I just finished reading The Art of Asking by Amanda Palmer. Amanda Palmer is a former street artist as well as part of The Dresden Dolls. The book is a part biography, part informational. It contains some very interesting insights around building a community of interest, the challenges of asking for help (psychological as well as societal) but how critical being willing to ask and receive help is to building true and solid connections.

One of the quotes I have pulled from the book:

Being painted white and standing on a box, the crowdsurfing, the Kickstarter, ringing a stranger’s doorbell in the middle of the night: I no longer see these things as risk. I see them as acts of trust.
_ I think the real risk is the choice to disconnect. To be afraid of one another._
_ We make countless choices every day whether to ask or to turn away from one another._
_ Asking for help requires authenticity, and vulnerability._
_ Those who ask without fear learn to say two things, with or without words, to those they are facing:_
_ I deserve to ask._
_ and_
_ You are welcome to say no._
_ Because the ask that is conditional cannot be a gift._

Thinking out loud:

  • data and information (input)
  • curation (moderate)
  • conversation (catalyze)
  • dashboard (moderate)
  • intangibles leverage (catalyze)
  • knowledge (output)

LOVED LOVED LOVED Palmer’s TED talk, which names those themes. The notion that we might actually be able shift our economic paradigm from impersonal transactional exchanges to reciprocal systems of giving based on being in relationship is a key inspiration for me. https://www.ted.com/talks/amanda_palmer_the_art_of_asking

I’m intrigued, @johnkellden. Are any of the groups named in that piece on “weaving” operating on a framework such as you are naming, do you think?

You mean these Ben?

“The good news is that there are people working on uniting these groups and they are the new co-op weavers: People like Nathan Schneider and Trebor Scholtz from the Platform Cooperativism movement, Michel Bauwens and all his excellent collaborators at the Peer to Peer Foundation, Fransesca Pick and her fellow connectors at OuiShare, Arthur Brock and the other boffins behind Holo (the new alternative to blockchain), and Pia Mancini and the other hackers and makers behind Democracy.earth. These are just some of the people that are using the warp and the weft of the world wide web to to weave a new fabric for our society”

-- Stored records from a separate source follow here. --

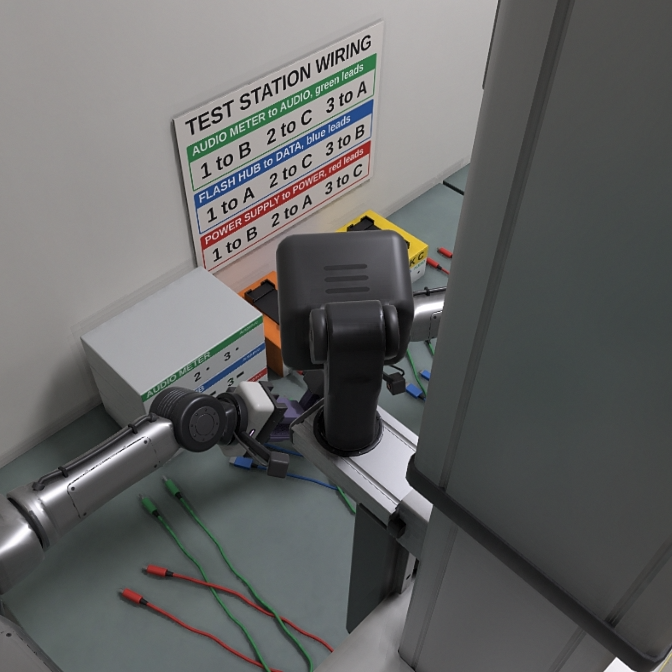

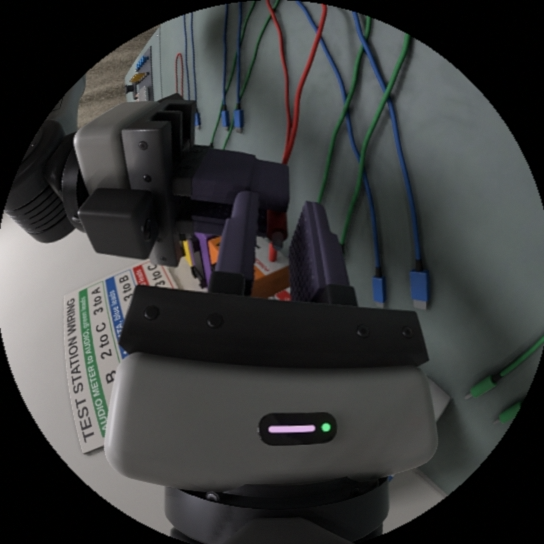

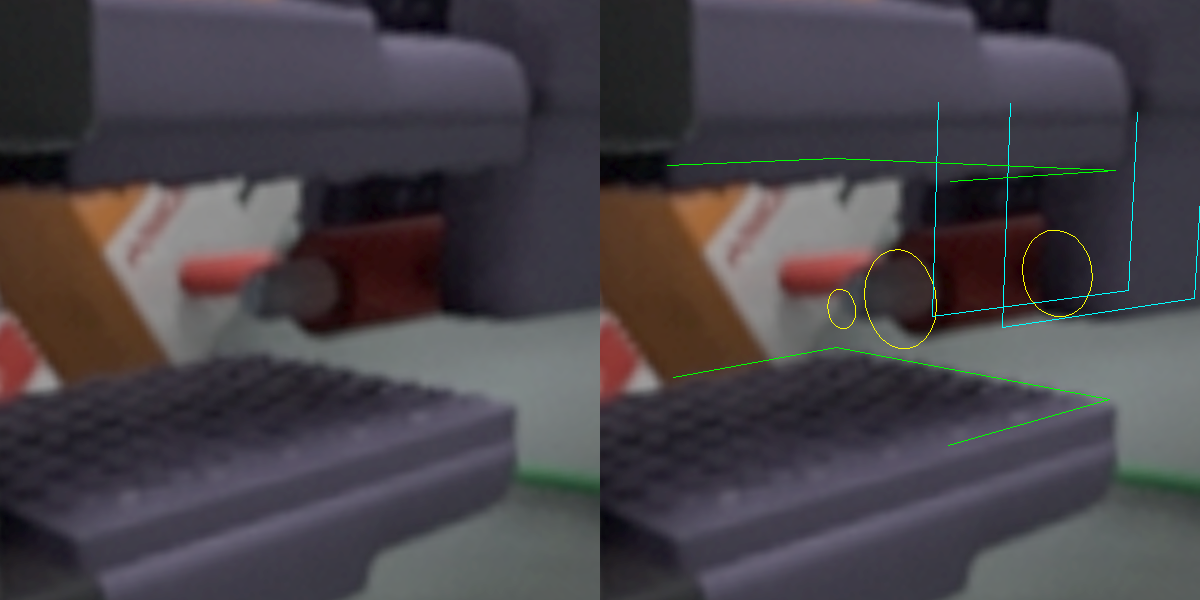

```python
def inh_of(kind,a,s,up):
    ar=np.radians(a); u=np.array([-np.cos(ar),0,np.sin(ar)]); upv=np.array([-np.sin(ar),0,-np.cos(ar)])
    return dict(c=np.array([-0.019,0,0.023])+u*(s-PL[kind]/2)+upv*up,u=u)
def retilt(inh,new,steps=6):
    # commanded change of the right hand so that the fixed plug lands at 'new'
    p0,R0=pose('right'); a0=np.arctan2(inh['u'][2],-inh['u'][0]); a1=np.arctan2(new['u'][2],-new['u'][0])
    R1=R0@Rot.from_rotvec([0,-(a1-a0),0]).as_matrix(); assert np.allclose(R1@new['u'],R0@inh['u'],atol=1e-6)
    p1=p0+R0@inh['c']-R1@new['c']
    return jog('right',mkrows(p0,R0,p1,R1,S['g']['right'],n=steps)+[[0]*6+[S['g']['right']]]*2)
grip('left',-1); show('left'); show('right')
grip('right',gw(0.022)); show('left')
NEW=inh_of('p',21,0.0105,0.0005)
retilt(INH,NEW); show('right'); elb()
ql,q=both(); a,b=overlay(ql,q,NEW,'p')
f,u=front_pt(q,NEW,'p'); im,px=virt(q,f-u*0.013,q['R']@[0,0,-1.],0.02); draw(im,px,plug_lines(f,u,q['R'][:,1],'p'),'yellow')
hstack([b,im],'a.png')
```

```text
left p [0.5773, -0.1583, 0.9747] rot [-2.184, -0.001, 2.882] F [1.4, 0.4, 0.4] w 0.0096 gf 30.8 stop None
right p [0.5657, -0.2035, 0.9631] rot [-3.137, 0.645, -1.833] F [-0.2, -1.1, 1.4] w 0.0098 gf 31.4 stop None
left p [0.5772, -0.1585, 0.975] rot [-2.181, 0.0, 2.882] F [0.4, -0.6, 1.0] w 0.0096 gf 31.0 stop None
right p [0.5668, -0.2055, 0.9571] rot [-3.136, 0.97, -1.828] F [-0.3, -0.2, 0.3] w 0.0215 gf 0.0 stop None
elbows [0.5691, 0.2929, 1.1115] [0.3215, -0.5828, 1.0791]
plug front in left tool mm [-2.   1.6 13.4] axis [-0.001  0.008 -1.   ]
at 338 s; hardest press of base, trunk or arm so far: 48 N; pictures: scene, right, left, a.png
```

Perhaps not operating just yet. There’s been ten years of proprietary (digital) platform fragmentation and polarization.

The people around Scuttlebutt, Beaker browser are doing good things. The Enspiral crew and extended network.

Your group in FB.

My Conversation Community (Nov 2012 - current although dormant in Google+), (Feb 2015 - current in FB) around 4800 people, around 500 which are active on a daily basis.

What I would like to suggest and explore together with others here in DigiLife, is a set of tools with which to help everyone (not just us) operationalise better digital platforms, better digital commons, better digital workplaces for groups and team, better digital discourse as well as open inquiry and participatory inquiry.

Apologies for adding this to the “What are you reading and watching” I’m a newbie here, feel free to move this to where it would be better placed.